Todas las personas verbalmente competentes contamos con respuestas, más o menos conformadas, a preguntas como “Y tu, ¿cómo eres? ¿qué te gusta?”; “¿qué cosas se te dan bien? ¿Y mal?”. Es decir, contamos con un discurso acerca de cómo somos. Contamos con una conceptualización de nosotros mismos sobre lo que opinamos, creemos, criticamos, soñamos… contamos con una identidad.
Nuestra identidad comienza a construirse desde nuestros primeros minutos de vida.

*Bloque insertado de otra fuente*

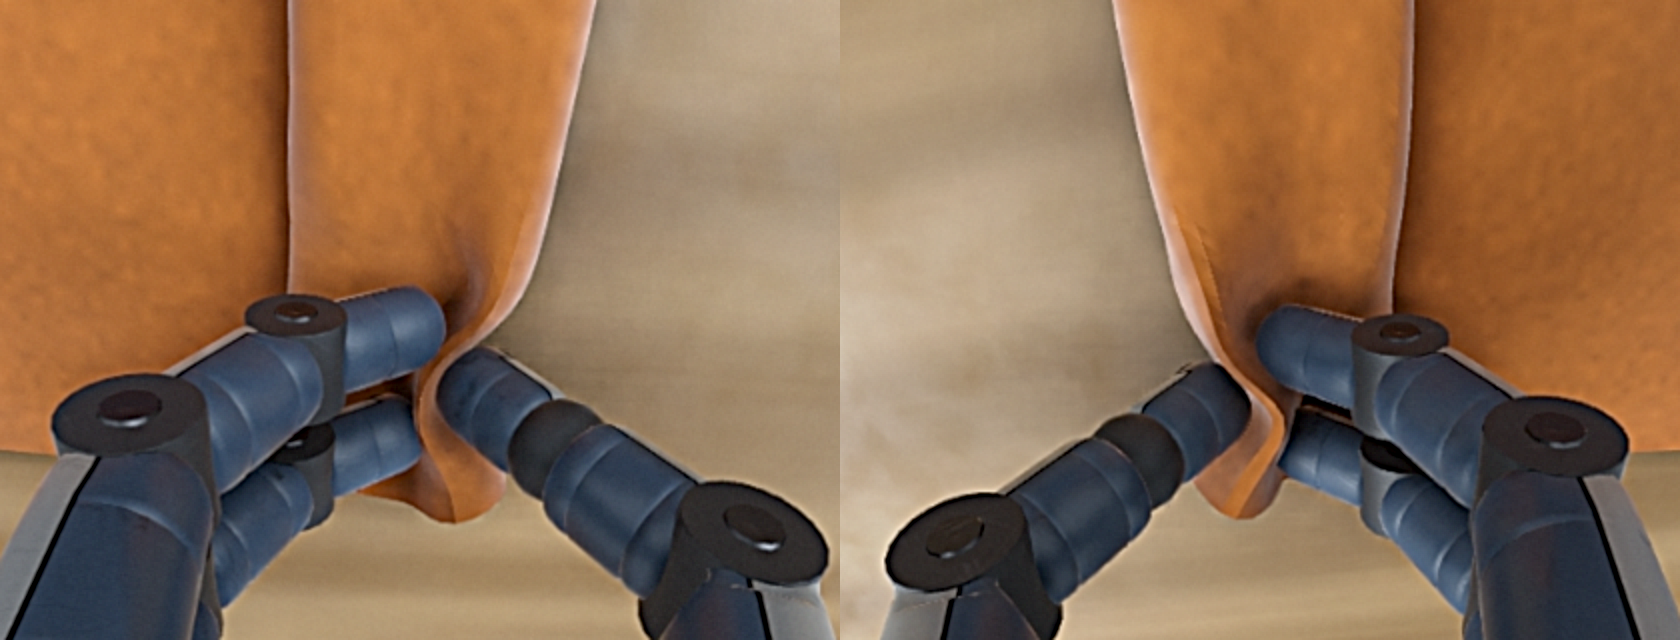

Una vez que el bebé nace (a veces incluso antes), los adultos que le rodean comienzan a realizar multitud de verbalizaciones diferentes acerca de qué creen que puede estar sintiendo (“Martín tienes sueño, mira cómo bostezas…”), cómo piensan que es (“Este niño va a tener mucho genio”), qué opinan de él (“¡Qué bien se te dan las manualidades!”), qué rasgos le caracterizan (“¡Qué linda es Marisa! ¿de quién son esos ojazos?”) o incluso sobre lo que está haciendo (“¿Qué está comiendo Julián? Está comiendo sopa…”). Seguro que ejemplos como esos o similares son conocidos por todos. Según va creciendo y conforme aumenta el repertorio comportamental del niño, estas verbalizaciones irán siendo más elaboradas, aludiendo así a aspectos de su identidad más significativos, que irán quedándose “pegadas a su piel”, como si formaran parte de él.

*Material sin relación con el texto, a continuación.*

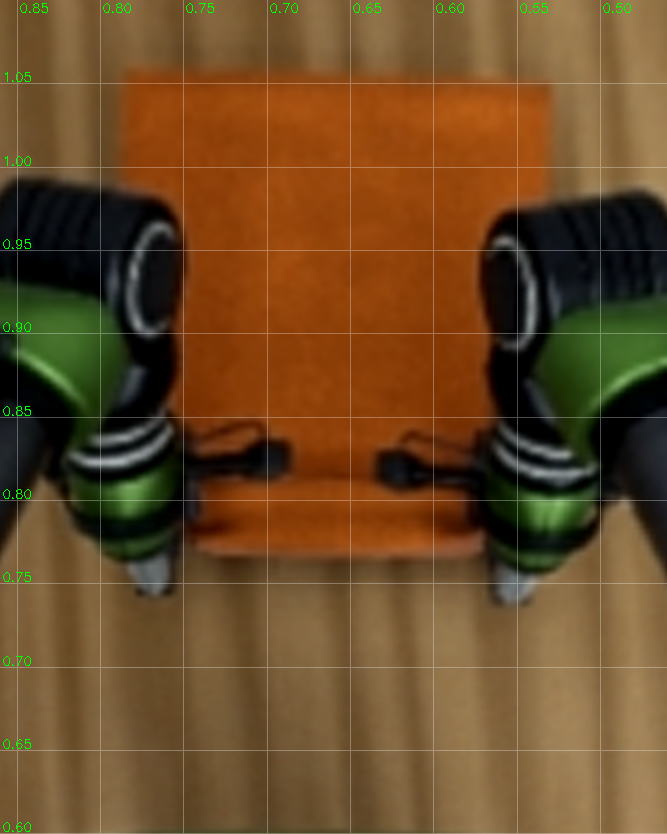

Las distintas verbalizaciones, a nivel global, van dando sentido a su propia experiencia, primero ayudándole a identificar que él existe en el mundo, y más adelante, qué experiencias tiene y cómo son (qué siente, qué piensa, qué opina, qué le gusta, qué quiere, qué hace…). Es decir, irán conformando su “yo”. Por tanto, como seres verbales, desde una edad temprana, nos son dadas descripciones de nosotros mismos, que junto a nuestras propias descripciones, irán conformando una historia acerca de “cómo soy”. Entrar en contacto funcional con ésta dimensión de nuestra identidad supone experimentar nuestro yo-como-concepto (algo que especifican otros muchos autores aludiendo al constructo de “autoconcepto”, quizá más sonado para el lector). Algunos ejemplos de ello podrían ser la definición que dan de sí mismos los concursantes del programa televisivo First Dates cuando tienen que darse a conocer, o lo que diríamos cada uno de nosotros en una entrevista de trabajo.
Teniendo presente, por tanto, que se trata de un producto socioverbalmente construido, va a ser fundamental el papel que cumplan los principales agentes de socialización que rodean al niño a lo largo de su desarrollo (padres, madres, abuelos/as, tíos/as, maestros/as…). Esto es, la manera en que vayan a poner en palabras lo que creen que está experimentando el niño, así como sus fortalezas y debilidades, lo que dará un resultado u otro. En el mejor de los casos, promoviendo futuros adultos con una identidad mejor conformada (lo que popularmente suena cómo: “tiene mucha personalidad, tiene claro lo que quiere y se conoce perfectamente”), y en el peor de los casos, promoviendo futuros adultos con una identidad peor conformada e incluso “pivotante” (lo que popularmente suena como: “no sabe lo que quiere, en función de con quien está dice una cosa u otra; se contradice constantemente”). Los niños comienzan a conocerse a través de las palabras de los adultos. Imaginad la importancia, por tanto, de que éstas sean adecuadas.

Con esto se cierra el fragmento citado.